Significant difference in SCIP solving time between JuMP and Rust (`russcip`)

Hi all,

I’ve noticed a large difference in solving time when using SCIP through JuMP in Julia versus using the russcip crate in Rust, and I’m hoping someone can help explain why.

:puzzle_piece: Context

I’m solving a MIQP problem from an .mps file using SCIP. Here’s the Julia function I wrote using JuMP:

using JuMP
using SCIP

function run_model(modelpath)
    model = read_from_file(modelpath)
    set_optimizer(model, SCIP.Optimizer)
    optimize!(model)
end

Using this, the problem solves in around 120 seconds, according to the “Solving Time (sec)” reported by SCIP.

To compare, I reimplemented the same workflow in Rust using russcip:

fn read_and_solve_model(filepath: &str) -> Model<Solved> {
    let model = Model::new()
        .include_default_plugins()
        .read_prob(filepath)
        .expect("Failed to read model file");

    model.solve()
}

Model and Model<Solved> come from the russcip crate.

With this Rust version, the same problem solves in less than 10 seconds, again using SCIP’s own “Solving Time” metric.

:red_question_mark: Question

That’s a dramatic difference—over 10× faster in Rust—so I’m wondering what could explain it.

My first guess was include_default_plugins() might add some useful features, but I assumed JuMP would also initialize SCIP with a reasonable default set of plugins (though perhaps not exactly the same ones?).

Are there known differences between how SCIP is initialized/configured in JuMP vs russcip?
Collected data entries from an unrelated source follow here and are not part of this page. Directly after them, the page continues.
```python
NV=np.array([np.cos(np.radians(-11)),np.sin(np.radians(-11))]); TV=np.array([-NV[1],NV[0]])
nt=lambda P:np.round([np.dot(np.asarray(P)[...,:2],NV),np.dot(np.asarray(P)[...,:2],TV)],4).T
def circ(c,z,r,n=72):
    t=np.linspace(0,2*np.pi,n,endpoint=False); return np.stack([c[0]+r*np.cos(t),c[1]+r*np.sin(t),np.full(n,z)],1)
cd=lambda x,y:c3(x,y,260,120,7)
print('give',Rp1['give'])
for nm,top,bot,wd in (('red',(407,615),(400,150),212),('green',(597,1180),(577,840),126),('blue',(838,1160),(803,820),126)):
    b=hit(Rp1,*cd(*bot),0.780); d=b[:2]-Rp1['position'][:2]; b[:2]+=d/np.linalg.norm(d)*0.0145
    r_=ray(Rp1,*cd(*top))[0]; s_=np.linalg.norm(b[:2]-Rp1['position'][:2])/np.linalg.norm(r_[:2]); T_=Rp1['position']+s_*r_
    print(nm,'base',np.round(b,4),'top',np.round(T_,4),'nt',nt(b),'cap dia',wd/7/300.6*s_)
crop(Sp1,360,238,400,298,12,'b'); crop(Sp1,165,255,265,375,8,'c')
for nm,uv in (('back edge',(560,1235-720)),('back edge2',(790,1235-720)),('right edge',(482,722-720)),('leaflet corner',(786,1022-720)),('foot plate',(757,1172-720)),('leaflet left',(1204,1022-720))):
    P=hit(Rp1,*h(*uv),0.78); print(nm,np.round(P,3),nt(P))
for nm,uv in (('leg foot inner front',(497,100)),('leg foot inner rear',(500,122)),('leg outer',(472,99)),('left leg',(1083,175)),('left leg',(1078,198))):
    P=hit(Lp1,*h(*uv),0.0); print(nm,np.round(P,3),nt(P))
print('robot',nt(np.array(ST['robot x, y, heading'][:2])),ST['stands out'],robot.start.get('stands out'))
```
Is it possible that JuMP disables certain presolvers, heuristics, or plugin features by default?

:test_tube: Notes

  • The .mps file is identical in both runs.
  • The hardware and OS are the same.
  • Both runs use the “Solving Time (sec)” from SCIP output, so the measurement should be consistent.
  • I’m using the latest stable versions of JuMP, SCIP.jl, and russcip.

Thanks in advance for any insights!

What’s your machine? I wonder if the difference is entirely in the builds of SCIP used by the julia package vs the rust package. Profiling the two executions would shed some light.

I have a laptop with Arch Linux (always up to date) on it and a Ryzen 7 7840U inside. The version of SCIP I’m using is the same one in both cases, the one packaged in the official’s repo of Arch.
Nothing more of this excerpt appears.